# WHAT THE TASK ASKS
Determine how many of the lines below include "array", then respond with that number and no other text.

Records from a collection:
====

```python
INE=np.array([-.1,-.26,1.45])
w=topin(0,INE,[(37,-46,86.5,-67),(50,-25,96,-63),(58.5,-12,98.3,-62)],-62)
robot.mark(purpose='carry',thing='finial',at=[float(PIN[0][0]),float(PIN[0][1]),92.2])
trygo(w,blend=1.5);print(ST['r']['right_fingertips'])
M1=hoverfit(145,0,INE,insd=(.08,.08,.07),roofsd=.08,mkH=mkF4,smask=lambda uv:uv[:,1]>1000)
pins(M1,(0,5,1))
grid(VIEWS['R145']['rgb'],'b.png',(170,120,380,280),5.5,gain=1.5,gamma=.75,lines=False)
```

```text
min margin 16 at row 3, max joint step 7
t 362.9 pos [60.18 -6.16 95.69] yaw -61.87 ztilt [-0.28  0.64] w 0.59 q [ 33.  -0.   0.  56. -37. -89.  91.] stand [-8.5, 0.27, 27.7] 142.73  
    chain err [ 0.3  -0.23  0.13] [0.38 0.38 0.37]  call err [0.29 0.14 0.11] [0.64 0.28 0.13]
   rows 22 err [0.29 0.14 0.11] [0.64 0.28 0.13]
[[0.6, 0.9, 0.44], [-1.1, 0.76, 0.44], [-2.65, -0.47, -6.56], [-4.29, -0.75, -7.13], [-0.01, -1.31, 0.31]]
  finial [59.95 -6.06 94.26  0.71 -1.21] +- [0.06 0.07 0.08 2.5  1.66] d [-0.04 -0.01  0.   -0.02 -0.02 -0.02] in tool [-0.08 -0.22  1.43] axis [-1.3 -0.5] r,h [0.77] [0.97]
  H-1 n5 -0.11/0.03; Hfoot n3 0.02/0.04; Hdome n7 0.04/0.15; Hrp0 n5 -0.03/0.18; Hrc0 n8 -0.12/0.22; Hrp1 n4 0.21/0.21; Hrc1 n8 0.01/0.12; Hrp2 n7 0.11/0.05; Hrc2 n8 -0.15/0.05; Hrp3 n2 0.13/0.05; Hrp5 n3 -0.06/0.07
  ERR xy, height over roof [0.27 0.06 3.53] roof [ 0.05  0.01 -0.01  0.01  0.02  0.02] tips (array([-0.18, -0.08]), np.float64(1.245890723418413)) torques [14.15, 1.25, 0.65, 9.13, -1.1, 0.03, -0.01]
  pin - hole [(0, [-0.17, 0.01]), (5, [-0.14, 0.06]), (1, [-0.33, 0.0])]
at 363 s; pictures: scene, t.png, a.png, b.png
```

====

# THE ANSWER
2